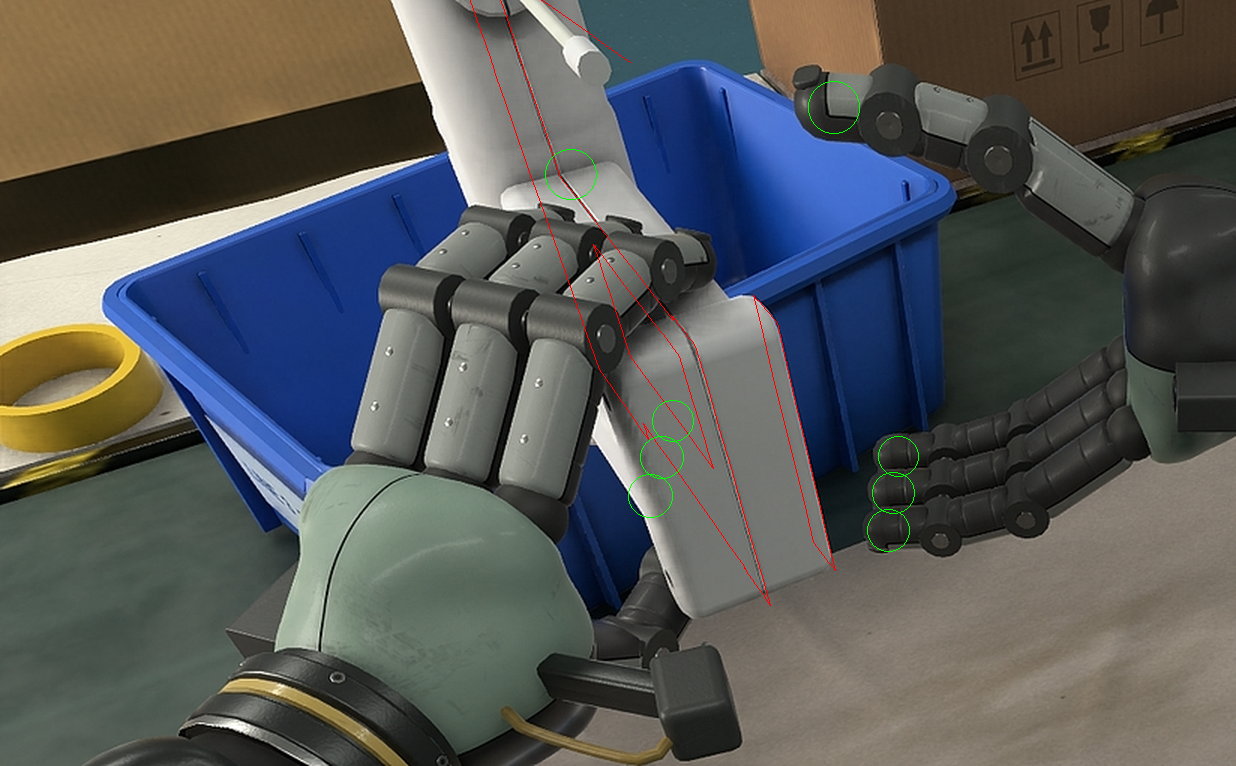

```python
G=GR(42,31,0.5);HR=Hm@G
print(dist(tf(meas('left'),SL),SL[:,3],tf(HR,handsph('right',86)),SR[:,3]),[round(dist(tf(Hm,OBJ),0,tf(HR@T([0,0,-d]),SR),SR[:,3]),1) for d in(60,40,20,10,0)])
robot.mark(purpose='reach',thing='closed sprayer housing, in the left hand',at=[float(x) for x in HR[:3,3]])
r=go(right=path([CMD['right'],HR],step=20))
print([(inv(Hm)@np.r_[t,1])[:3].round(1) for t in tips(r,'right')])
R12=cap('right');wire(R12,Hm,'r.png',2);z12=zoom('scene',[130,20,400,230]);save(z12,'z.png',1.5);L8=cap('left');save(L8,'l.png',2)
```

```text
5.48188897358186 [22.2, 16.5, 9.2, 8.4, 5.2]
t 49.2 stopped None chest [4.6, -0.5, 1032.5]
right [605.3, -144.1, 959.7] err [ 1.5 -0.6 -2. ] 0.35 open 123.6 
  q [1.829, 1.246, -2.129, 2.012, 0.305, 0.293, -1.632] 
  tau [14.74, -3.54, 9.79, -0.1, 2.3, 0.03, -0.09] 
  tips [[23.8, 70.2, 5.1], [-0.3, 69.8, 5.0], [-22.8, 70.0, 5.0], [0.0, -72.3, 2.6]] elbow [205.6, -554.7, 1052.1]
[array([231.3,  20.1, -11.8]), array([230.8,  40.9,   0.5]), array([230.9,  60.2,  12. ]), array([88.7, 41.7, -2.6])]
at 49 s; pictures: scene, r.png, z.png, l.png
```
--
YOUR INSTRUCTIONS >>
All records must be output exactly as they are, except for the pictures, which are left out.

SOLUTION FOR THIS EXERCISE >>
```python
G=GR(42,31,0.5);HR=Hm@G
print(dist(tf(meas('left'),SL),SL[:,3],tf(HR,handsph('right',86)),SR[:,3]),[round(dist(tf(Hm,OBJ),0,tf(HR@T([0,0,-d]),SR),SR[:,3]),1) for d in(60,40,20,10,0)])
robot.mark(purpose='reach',thing='closed sprayer housing, in the left hand',at=[float(x) for x in HR[:3,3]])
r=go(right=path([CMD['right'],HR],step=20))
print([(inv(Hm)@np.r_[t,1])[:3].round(1) for t in tips(r,'right')])
R12=cap('right');wire(R12,Hm,'r.png',2);z12=zoom('scene',[130,20,400,230]);save(z12,'z.png',1.5);L8=cap('left');save(L8,'l.png',2)
```

```text
5.48188897358186 [22.2, 16.5, 9.2, 8.4, 5.2]
t 49.2 stopped None chest [4.6, -0.5, 1032.5]
right [605.3, -144.1, 959.7] err [ 1.5 -0.6 -2. ] 0.35 open 123.6 
  q [1.829, 1.246, -2.129, 2.012, 0.305, 0.293, -1.632] 
  tau [14.74, -3.54, 9.79, -0.1, 2.3, 0.03, -0.09] 
  tips [[23.8, 70.2, 5.1], [-0.3, 69.8, 5.0], [-22.8, 70.0, 5.0], [0.0, -72.3, 2.6]] elbow [205.6, -554.7, 1052.1]
[array([231.3,  20.1, -11.8]), array([230.8,  40.9,   0.5]), array([230.9,  60.2,  12. ]), array([88.7, 41.7, -2.6])]
at 49 s; pictures: scene, r.png, z.png, l.png
```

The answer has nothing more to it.